7 steps to more effective meetings

Demand Better Meetings

Businesses are always looking for ways to be more efficient and make employees more productive. Smart phones and tablets connect us to our customers and our bosses; productivity software lets us keep track of orders, complaints, and prospective customers; email lets us share information and updates. But most of us don’t think about how we can improve productivity by improving our meetings.

There are two basic kinds of “traditional” meetings: meetings to exchange information, which are only helpful if we can ask questions and receive correct answers; and brainstorming meetings, which can be stressful and quickly taken over by the most vocal members.

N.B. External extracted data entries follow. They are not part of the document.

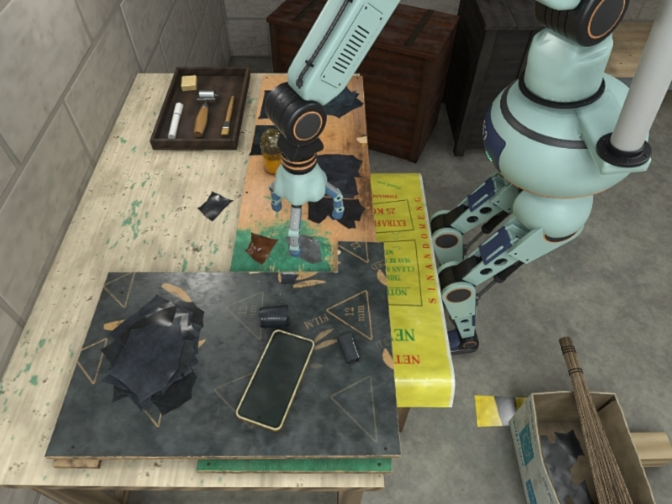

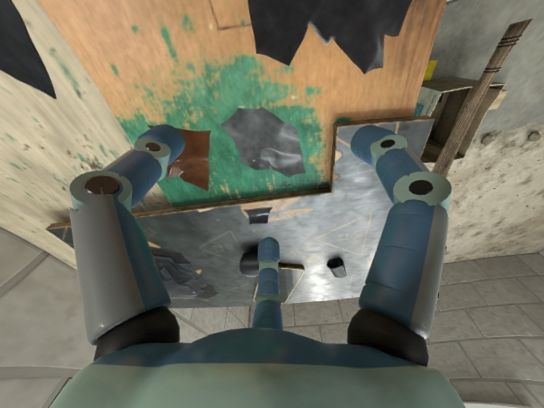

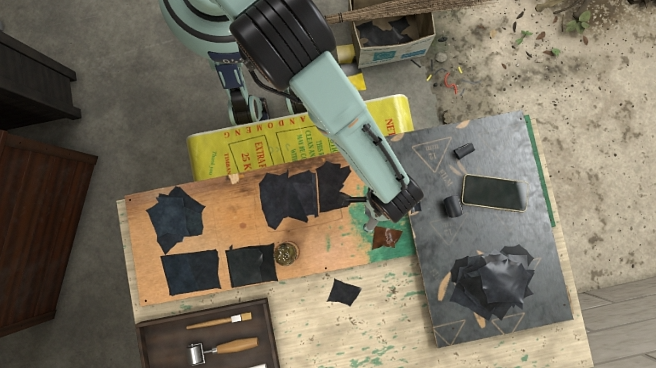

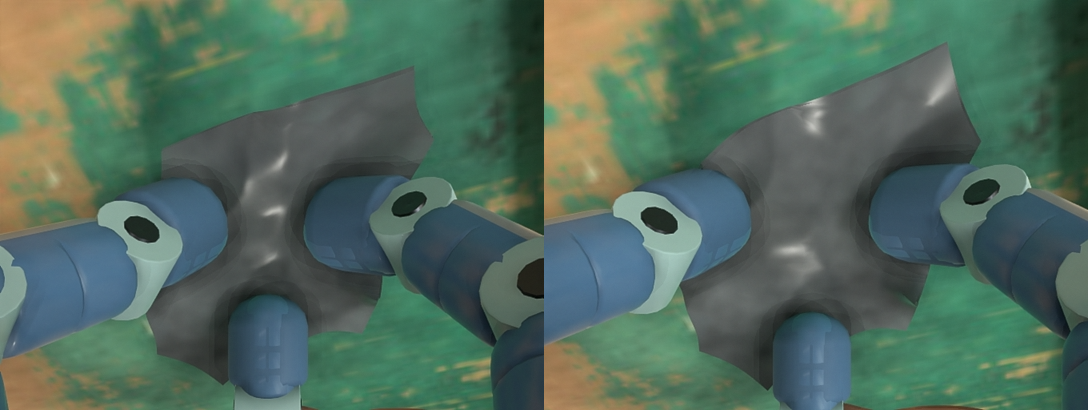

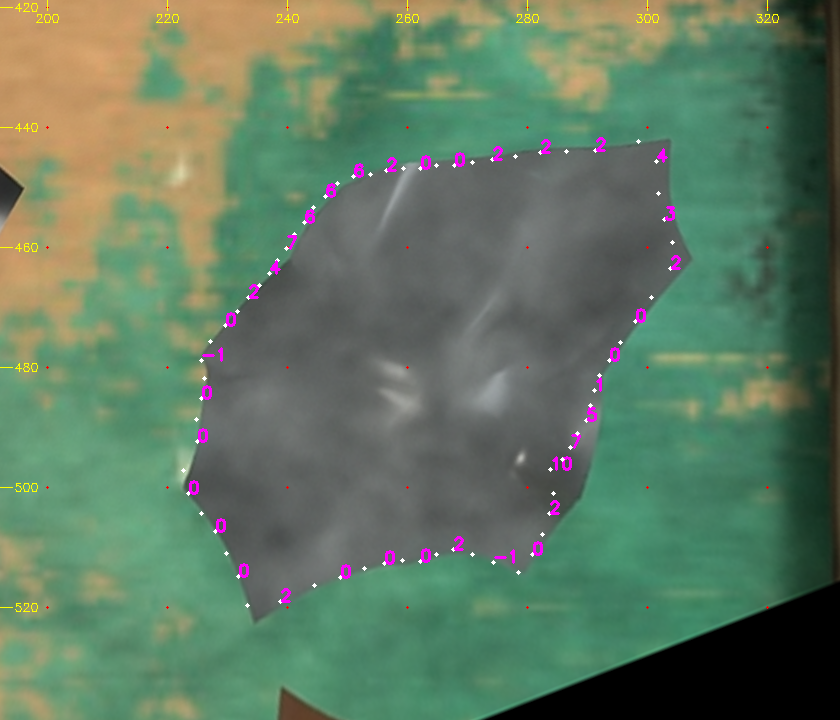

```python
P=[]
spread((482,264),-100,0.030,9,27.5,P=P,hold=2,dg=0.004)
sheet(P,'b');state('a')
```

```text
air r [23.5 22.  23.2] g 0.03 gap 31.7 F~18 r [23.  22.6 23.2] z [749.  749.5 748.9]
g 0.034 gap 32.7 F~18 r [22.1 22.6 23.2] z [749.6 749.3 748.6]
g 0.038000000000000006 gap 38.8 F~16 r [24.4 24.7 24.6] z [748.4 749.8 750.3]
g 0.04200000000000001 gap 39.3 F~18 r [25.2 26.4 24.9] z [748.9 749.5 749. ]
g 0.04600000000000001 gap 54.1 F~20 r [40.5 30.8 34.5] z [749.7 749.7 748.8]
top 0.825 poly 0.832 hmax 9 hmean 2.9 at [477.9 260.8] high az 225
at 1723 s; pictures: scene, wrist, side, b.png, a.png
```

So I was very interested to come across “Read This Before Our Next Meeting: The Modern Meeting Standard for Successful Organizations” (2011) speaker, blogger, and founder of The Modern Meeting Company Al Pittampalli. He states emphatically that we’ve come to accept mediocre meetings, which create a culture of compromise, waste our time, and kill our sense of urgency.

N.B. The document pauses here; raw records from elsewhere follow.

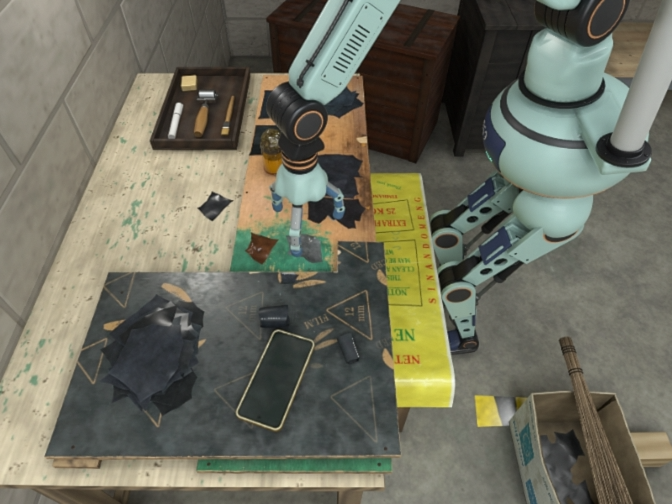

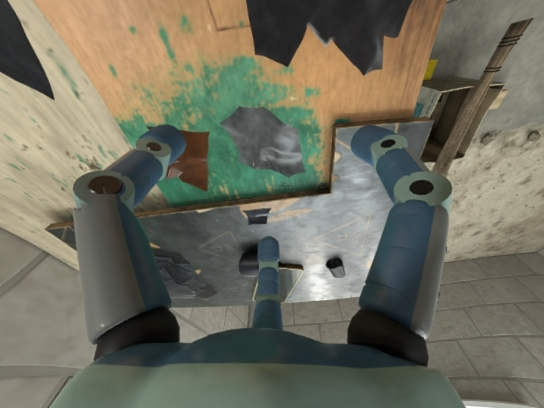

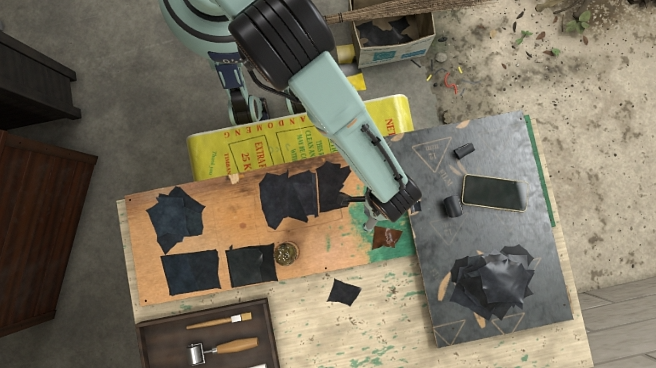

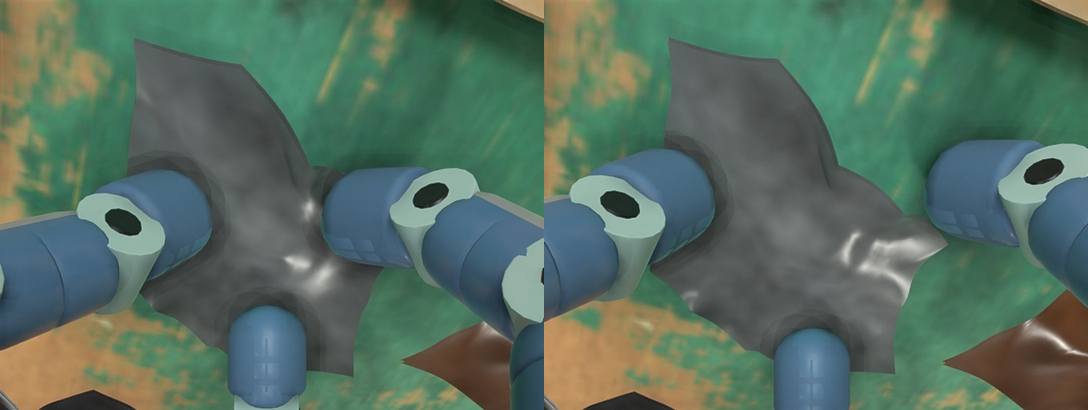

Pittampalli urges us to refuse to tolerate bad meetings, to hold conversations whenever possible, and to follow a new standard for meetings, which incorporate some of the best practices for effective meetings.

Here are 7 principles for more effective modern meetings:
1. Meet only to support a decision that has already been made. Be open to conflict (even foster conflict that hasn’t occurred yet) and coordinate an action plan.
2. Move fast and end on schedule. Politely shut down distractions and tangents. “Strong deadlines force parties to resolve the hard decisions necessary for progress” (page 27).
3. Limit the number of attendees. Invite people who have strong opinions, a vested interest in the outcome, and are instrumental for any coordination that needs to take place.
4. Reject the unprepared. Meeting leaders must have an agenda, and meeting attendees must prepare beforehand and be ready to participate.
5. Produce committed action plans. Decide what actions to do, who is responsible, and when it will get done. Then follow up.
6. Refuse to be informational. Read the memo, it’s mandatory. Communicate effectively before the meeting, with well-thought out information and true priority.
7. Work with brainstorms, not against them. For brainstorming sessions, invite people who are passionate about the idea but have nothing to lose; praise liberally; have fun; and write it all down.

The Art of Manliness blog has one tip that I would add: bring bagels or donuts. But don’t let people eat until the meeting is over.

How productive are your business meetings? In your experience, what are the key ingredients of an effective meeting? How much more could you accomplish if you didn’t have to attend meetings?